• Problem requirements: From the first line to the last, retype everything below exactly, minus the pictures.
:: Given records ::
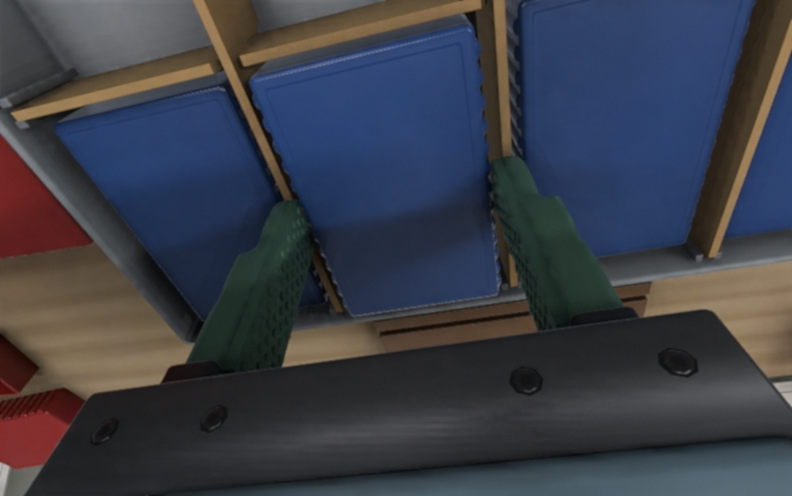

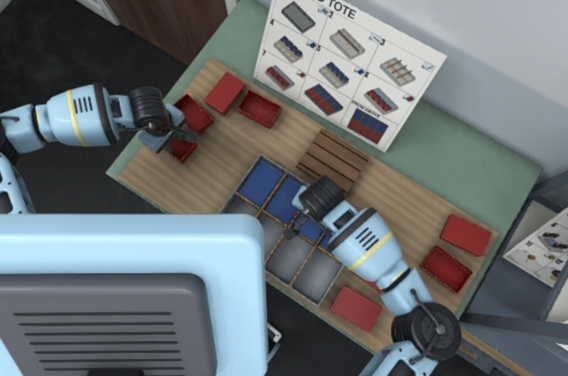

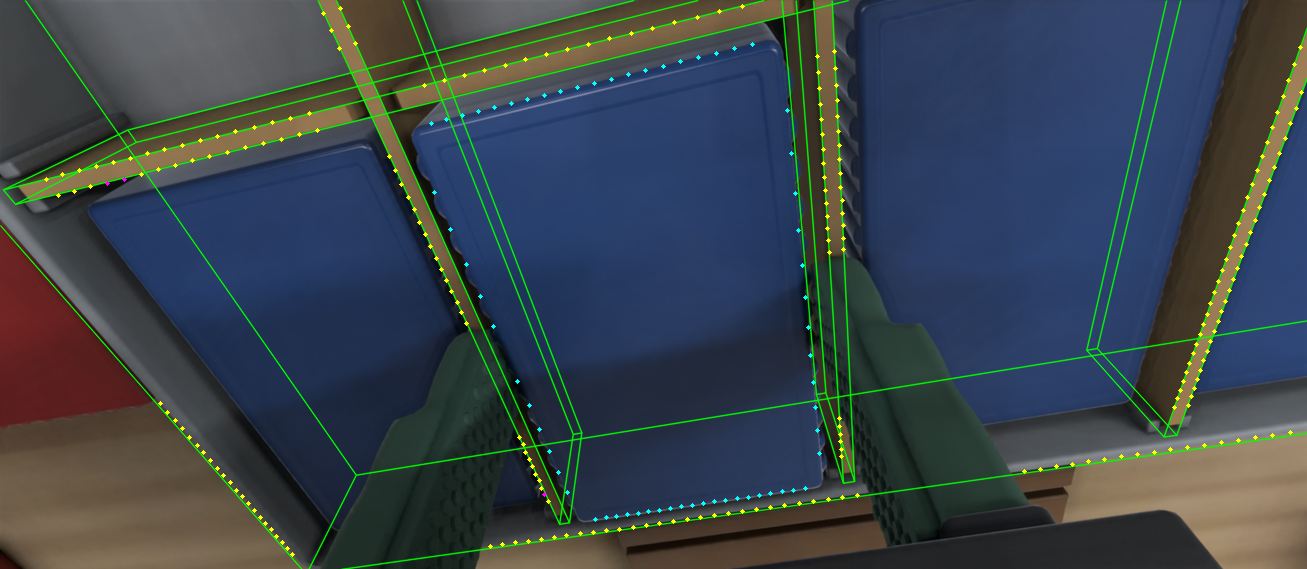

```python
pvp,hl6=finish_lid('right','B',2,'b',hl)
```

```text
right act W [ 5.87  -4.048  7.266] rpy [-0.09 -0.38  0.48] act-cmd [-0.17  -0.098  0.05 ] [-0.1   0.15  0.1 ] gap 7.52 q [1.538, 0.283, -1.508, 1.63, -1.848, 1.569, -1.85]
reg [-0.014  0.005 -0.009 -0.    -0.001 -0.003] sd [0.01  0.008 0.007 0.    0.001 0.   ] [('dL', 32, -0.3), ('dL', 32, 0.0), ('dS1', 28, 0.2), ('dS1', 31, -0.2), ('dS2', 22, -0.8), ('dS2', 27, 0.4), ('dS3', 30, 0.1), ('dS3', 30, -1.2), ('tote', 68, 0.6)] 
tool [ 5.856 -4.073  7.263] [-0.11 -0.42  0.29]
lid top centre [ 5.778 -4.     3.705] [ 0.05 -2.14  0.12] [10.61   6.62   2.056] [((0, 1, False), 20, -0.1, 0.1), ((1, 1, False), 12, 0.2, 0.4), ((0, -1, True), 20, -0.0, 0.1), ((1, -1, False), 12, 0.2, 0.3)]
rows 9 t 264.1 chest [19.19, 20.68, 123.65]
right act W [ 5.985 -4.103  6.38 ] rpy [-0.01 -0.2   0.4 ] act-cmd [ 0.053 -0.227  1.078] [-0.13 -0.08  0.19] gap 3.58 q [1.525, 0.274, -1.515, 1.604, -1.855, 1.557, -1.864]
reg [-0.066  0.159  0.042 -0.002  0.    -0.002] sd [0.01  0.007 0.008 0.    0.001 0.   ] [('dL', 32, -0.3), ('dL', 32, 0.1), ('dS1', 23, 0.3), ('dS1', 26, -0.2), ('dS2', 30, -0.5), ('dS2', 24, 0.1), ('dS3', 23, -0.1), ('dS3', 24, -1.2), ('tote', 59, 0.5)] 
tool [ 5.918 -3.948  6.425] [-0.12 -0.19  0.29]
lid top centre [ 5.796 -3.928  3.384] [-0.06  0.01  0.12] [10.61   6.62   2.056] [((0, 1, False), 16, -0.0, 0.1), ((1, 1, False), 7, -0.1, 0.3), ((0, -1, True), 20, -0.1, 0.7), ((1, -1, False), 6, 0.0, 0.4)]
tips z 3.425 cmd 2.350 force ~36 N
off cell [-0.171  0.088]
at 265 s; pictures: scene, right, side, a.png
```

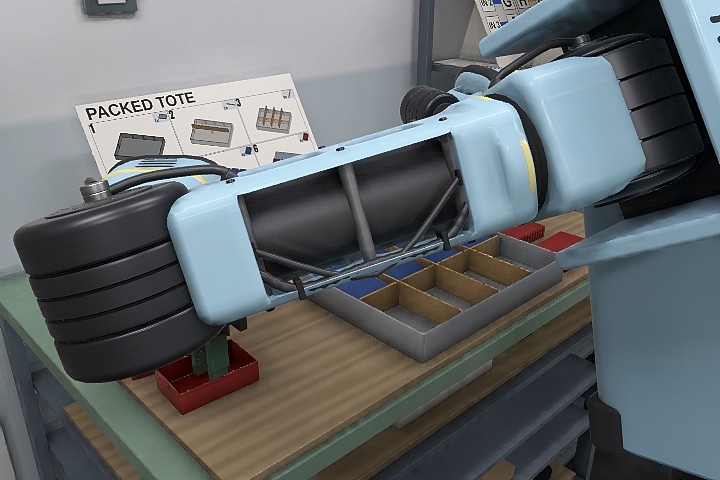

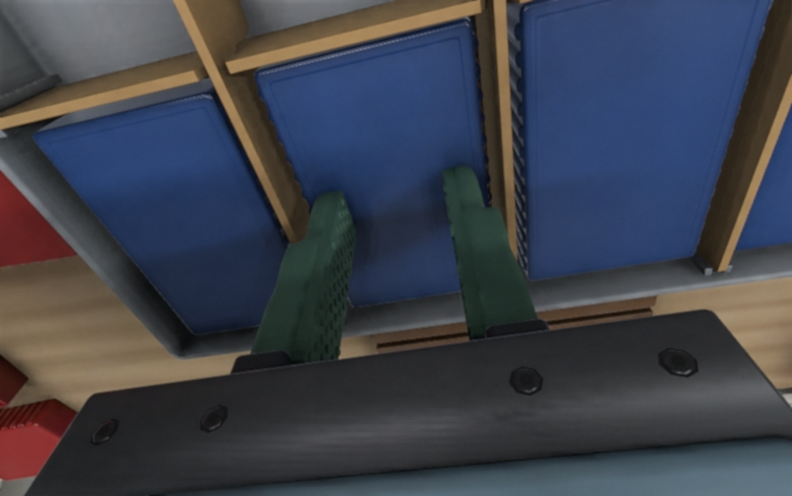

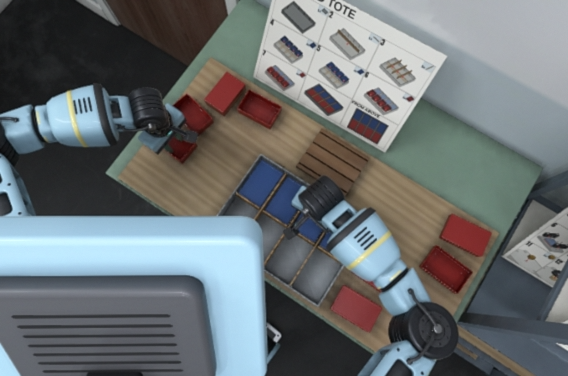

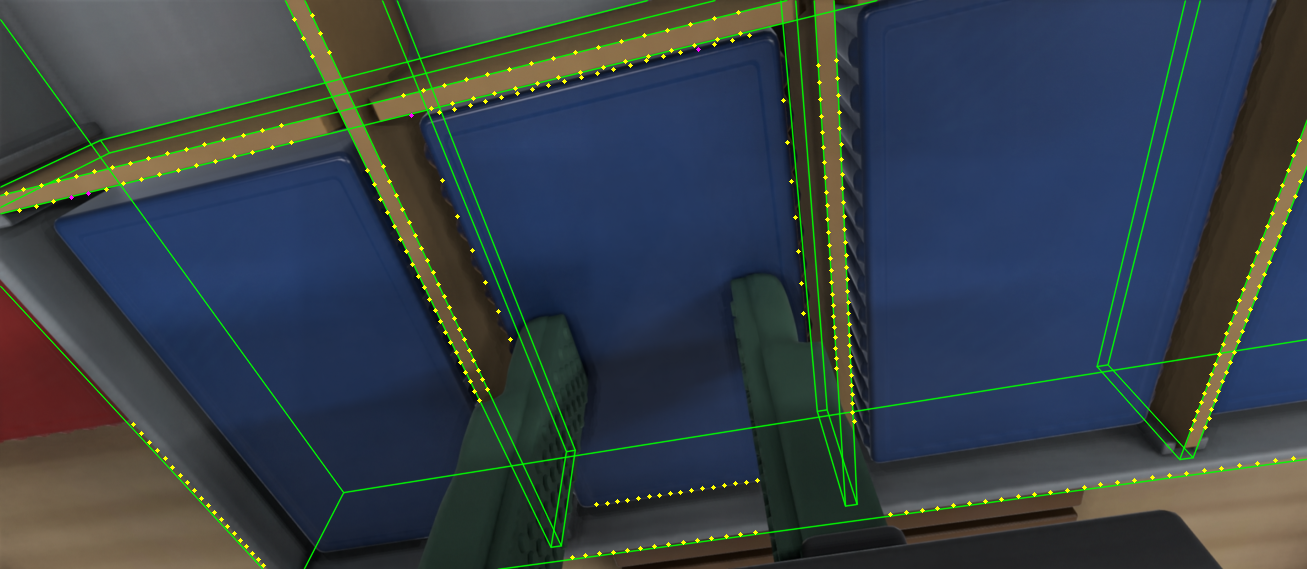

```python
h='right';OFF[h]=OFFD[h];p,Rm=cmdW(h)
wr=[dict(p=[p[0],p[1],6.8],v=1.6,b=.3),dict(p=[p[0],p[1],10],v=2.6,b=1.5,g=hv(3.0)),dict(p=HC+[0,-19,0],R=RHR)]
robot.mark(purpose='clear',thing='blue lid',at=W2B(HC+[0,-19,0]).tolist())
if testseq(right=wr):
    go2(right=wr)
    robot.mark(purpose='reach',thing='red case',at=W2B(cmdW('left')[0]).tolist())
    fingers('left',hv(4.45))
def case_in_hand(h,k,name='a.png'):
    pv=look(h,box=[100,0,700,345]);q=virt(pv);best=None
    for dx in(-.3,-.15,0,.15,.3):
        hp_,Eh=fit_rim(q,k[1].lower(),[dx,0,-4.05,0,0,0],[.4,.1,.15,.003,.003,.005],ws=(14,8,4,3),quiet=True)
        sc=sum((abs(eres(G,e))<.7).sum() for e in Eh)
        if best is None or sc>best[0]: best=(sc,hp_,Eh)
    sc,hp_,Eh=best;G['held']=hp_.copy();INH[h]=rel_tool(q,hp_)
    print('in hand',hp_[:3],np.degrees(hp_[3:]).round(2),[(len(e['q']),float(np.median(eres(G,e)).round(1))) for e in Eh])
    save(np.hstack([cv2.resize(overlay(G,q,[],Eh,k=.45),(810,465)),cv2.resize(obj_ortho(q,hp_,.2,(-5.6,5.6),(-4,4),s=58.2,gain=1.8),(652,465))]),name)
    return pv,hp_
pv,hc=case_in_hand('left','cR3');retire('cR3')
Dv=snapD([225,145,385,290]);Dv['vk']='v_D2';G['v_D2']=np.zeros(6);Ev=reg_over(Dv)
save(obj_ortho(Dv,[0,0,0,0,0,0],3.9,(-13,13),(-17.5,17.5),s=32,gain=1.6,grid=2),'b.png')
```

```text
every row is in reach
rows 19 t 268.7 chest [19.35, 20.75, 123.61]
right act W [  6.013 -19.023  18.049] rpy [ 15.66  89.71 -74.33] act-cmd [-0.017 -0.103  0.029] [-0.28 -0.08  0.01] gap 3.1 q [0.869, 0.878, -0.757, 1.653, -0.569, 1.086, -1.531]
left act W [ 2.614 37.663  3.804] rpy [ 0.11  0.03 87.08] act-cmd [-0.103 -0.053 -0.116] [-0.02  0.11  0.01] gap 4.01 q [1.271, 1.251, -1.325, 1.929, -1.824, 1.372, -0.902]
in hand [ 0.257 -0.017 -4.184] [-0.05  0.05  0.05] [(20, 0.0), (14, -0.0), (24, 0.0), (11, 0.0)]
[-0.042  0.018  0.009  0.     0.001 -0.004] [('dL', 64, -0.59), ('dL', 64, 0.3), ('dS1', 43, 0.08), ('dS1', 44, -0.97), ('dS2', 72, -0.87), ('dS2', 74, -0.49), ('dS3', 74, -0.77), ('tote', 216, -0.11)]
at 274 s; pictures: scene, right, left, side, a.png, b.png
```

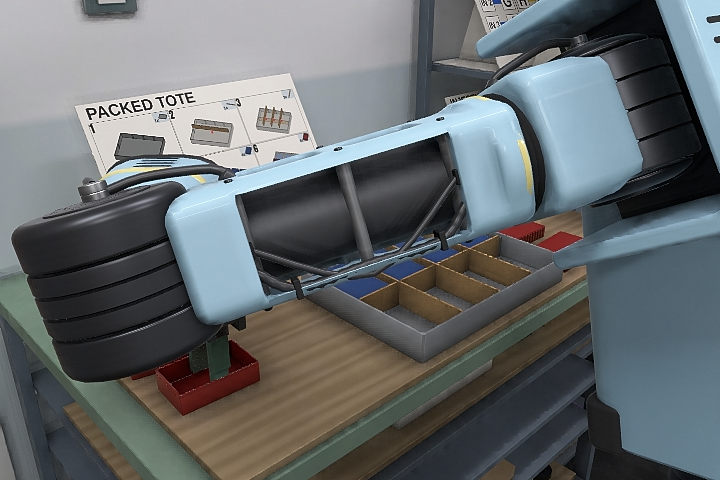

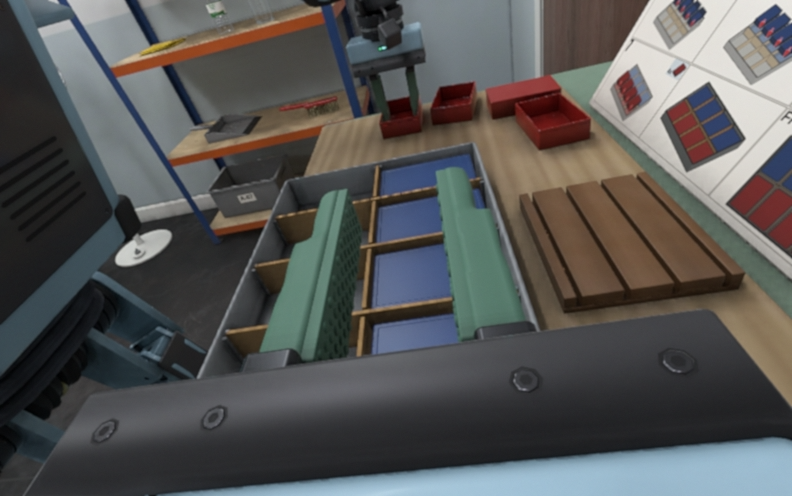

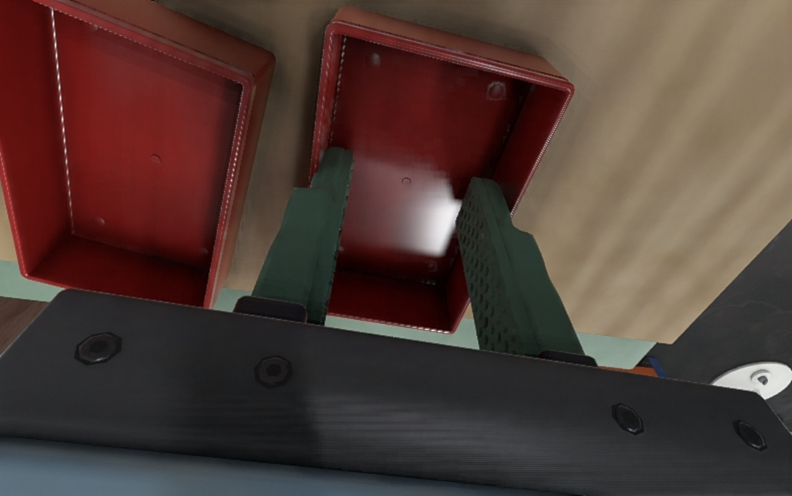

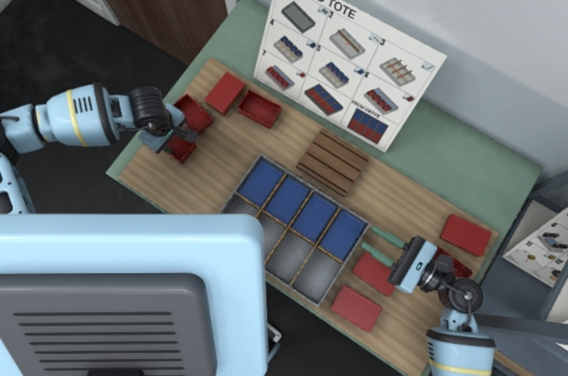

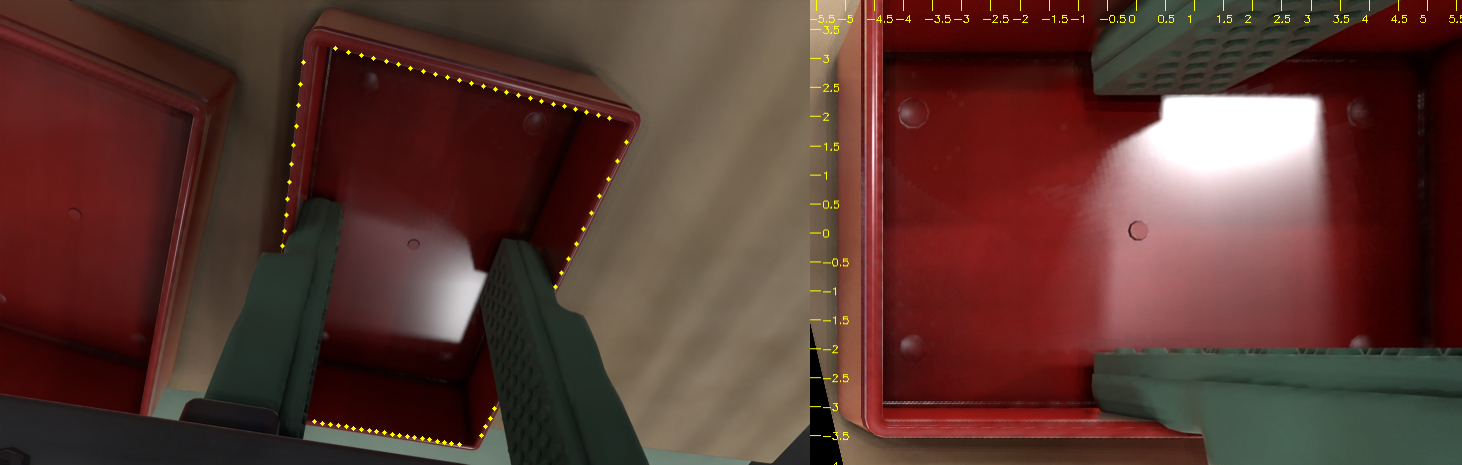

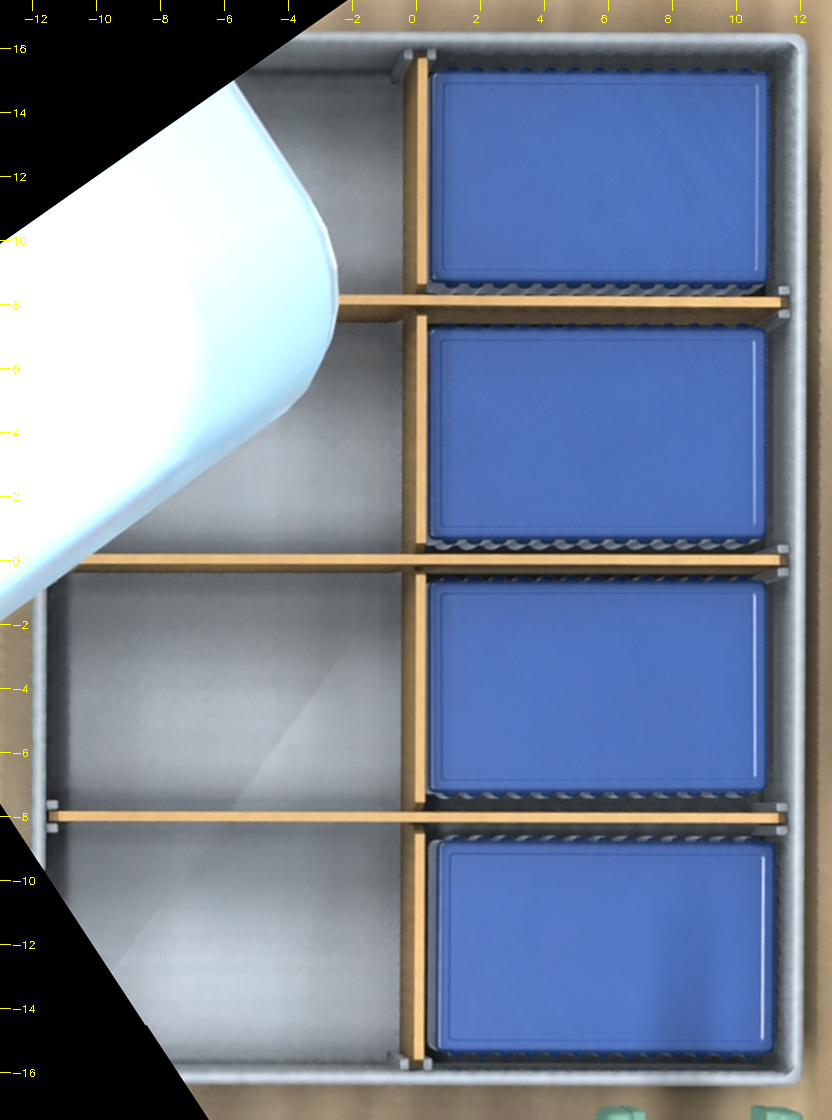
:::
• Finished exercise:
```python
pvp,hl6=finish_lid('right','B',2,'b',hl)
```

```text
right act W [ 5.87  -4.048  7.266] rpy [-0.09 -0.38  0.48] act-cmd [-0.17  -0.098  0.05 ] [-0.1   0.15  0.1 ] gap 7.52 q [1.538, 0.283, -1.508, 1.63, -1.848, 1.569, -1.85]
reg [-0.014  0.005 -0.009 -0.    -0.001 -0.003] sd [0.01  0.008 0.007 0.    0.001 0.   ] [('dL', 32, -0.3), ('dL', 32, 0.0), ('dS1', 28, 0.2), ('dS1', 31, -0.2), ('dS2', 22, -0.8), ('dS2', 27, 0.4), ('dS3', 30, 0.1), ('dS3', 30, -1.2), ('tote', 68, 0.6)] 
tool [ 5.856 -4.073  7.263] [-0.11 -0.42  0.29]
lid top centre [ 5.778 -4.     3.705] [ 0.05 -2.14  0.12] [10.61   6.62   2.056] [((0, 1, False), 20, -0.1, 0.1), ((1, 1, False), 12, 0.2, 0.4), ((0, -1, True), 20, -0.0, 0.1), ((1, -1, False), 12, 0.2, 0.3)]
rows 9 t 264.1 chest [19.19, 20.68, 123.65]
right act W [ 5.985 -4.103  6.38 ] rpy [-0.01 -0.2   0.4 ] act-cmd [ 0.053 -0.227  1.078] [-0.13 -0.08  0.19] gap 3.58 q [1.525, 0.274, -1.515, 1.604, -1.855, 1.557, -1.864]
reg [-0.066  0.159  0.042 -0.002  0.    -0.002] sd [0.01  0.007 0.008 0.    0.001 0.   ] [('dL', 32, -0.3), ('dL', 32, 0.1), ('dS1', 23, 0.3), ('dS1', 26, -0.2), ('dS2', 30, -0.5), ('dS2', 24, 0.1), ('dS3', 23, -0.1), ('dS3', 24, -1.2), ('tote', 59, 0.5)] 
tool [ 5.918 -3.948  6.425] [-0.12 -0.19  0.29]
lid top centre [ 5.796 -3.928  3.384] [-0.06  0.01  0.12] [10.61   6.62   2.056] [((0, 1, False), 16, -0.0, 0.1), ((1, 1, False), 7, -0.1, 0.3), ((0, -1, True), 20, -0.1, 0.7), ((1, -1, False), 6, 0.0, 0.4)]
tips z 3.425 cmd 2.350 force ~36 N
off cell [-0.171  0.088]
at 265 s; pictures: scene, right, side, a.png
```





```python
h='right';OFF[h]=OFFD[h];p,Rm=cmdW(h)
wr=[dict(p=[p[0],p[1],6.8],v=1.6,b=.3),dict(p=[p[0],p[1],10],v=2.6,b=1.5,g=hv(3.0)),dict(p=HC+[0,-19,0],R=RHR)]
robot.mark(purpose='clear',thing='blue lid',at=W2B(HC+[0,-19,0]).tolist())
if testseq(right=wr):
    go2(right=wr)
    robot.mark(purpose='reach',thing='red case',at=W2B(cmdW('left')[0]).tolist())
    fingers('left',hv(4.45))
def case_in_hand(h,k,name='a.png'):
    pv=look(h,box=[100,0,700,345]);q=virt(pv);best=None
    for dx in(-.3,-.15,0,.15,.3):
        hp_,Eh=fit_rim(q,k[1].lower(),[dx,0,-4.05,0,0,0],[.4,.1,.15,.003,.003,.005],ws=(14,8,4,3),quiet=True)
        sc=sum((abs(eres(G,e))<.7).sum() for e in Eh)
        if best is None or sc>best[0]: best=(sc,hp_,Eh)
    sc,hp_,Eh=best;G['held']=hp_.copy();INH[h]=rel_tool(q,hp_)
    print('in hand',hp_[:3],np.degrees(hp_[3:]).round(2),[(len(e['q']),float(np.median(eres(G,e)).round(1))) for e in Eh])
    save(np.hstack([cv2.resize(overlay(G,q,[],Eh,k=.45),(810,465)),cv2.resize(obj_ortho(q,hp_,.2,(-5.6,5.6),(-4,4),s=58.2,gain=1.8),(652,465))]),name)
    return pv,hp_
pv,hc=case_in_hand('left','cR3');retire('cR3')
Dv=snapD([225,145,385,290]);Dv['vk']='v_D2';G['v_D2']=np.zeros(6);Ev=reg_over(Dv)
save(obj_ortho(Dv,[0,0,0,0,0,0],3.9,(-13,13),(-17.5,17.5),s=32,gain=1.6,grid=2),'b.png')
```

```text
every row is in reach
rows 19 t 268.7 chest [19.35, 20.75, 123.61]
right act W [  6.013 -19.023  18.049] rpy [ 15.66  89.71 -74.33] act-cmd [-0.017 -0.103  0.029] [-0.28 -0.08  0.01] gap 3.1 q [0.869, 0.878, -0.757, 1.653, -0.569, 1.086, -1.531]
left act W [ 2.614 37.663  3.804] rpy [ 0.11  0.03 87.08] act-cmd [-0.103 -0.053 -0.116] [-0.02  0.11  0.01] gap 4.01 q [1.271, 1.251, -1.325, 1.929, -1.824, 1.372, -0.902]
in hand [ 0.257 -0.017 -4.184] [-0.05  0.05  0.05] [(20, 0.0), (14, -0.0), (24, 0.0), (11, 0.0)]
[-0.042  0.018  0.009  0.     0.001 -0.004] [('dL', 64, -0.59), ('dL', 64, 0.3), ('dS1', 43, 0.08), ('dS1', 44, -0.97), ('dS2', 72, -0.87), ('dS2', 74, -0.49), ('dS3', 74, -0.77), ('tote', 216, -0.11)]
at 274 s; pictures: scene, right, left, side, a.png, b.png
```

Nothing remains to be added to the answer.